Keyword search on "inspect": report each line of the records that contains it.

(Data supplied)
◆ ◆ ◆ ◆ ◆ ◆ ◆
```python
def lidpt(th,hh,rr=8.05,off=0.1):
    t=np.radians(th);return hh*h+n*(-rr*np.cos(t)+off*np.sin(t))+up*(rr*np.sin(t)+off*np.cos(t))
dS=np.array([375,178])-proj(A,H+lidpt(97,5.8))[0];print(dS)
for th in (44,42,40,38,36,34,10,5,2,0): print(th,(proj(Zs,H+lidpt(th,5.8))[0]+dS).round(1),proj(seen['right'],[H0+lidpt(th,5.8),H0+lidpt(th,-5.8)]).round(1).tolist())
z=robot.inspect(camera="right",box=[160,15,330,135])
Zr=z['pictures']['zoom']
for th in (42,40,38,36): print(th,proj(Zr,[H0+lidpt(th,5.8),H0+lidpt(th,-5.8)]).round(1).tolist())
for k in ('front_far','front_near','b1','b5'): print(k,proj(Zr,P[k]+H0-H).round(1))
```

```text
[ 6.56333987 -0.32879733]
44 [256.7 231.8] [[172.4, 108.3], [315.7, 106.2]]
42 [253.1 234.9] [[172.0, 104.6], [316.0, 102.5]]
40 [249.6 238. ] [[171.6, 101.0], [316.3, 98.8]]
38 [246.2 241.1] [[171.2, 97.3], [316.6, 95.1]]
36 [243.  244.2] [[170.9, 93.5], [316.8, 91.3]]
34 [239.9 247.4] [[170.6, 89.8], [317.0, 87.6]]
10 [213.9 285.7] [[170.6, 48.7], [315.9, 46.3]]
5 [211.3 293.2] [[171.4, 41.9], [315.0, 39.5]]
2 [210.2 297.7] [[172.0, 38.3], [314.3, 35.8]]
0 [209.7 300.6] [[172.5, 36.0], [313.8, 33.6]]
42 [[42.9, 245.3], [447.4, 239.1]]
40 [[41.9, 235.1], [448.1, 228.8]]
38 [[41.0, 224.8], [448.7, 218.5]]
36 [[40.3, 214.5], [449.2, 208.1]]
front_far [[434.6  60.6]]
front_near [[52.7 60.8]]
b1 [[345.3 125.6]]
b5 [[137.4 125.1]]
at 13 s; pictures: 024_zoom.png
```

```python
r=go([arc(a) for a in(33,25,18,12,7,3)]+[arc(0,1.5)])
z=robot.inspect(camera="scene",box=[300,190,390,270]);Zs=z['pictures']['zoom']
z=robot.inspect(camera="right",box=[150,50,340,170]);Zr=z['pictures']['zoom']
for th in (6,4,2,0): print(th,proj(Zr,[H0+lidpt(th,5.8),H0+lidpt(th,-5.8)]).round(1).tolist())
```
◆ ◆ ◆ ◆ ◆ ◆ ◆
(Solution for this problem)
z=robot.inspect(camera="right",box=[160,15,330,135])
z=robot.inspect(camera="scene",box=[300,190,390,270]);Zs=z['pictures']['zoom']
z=robot.inspect(camera="right",box=[150,50,340,170]);Zr=z['pictures']['zoom']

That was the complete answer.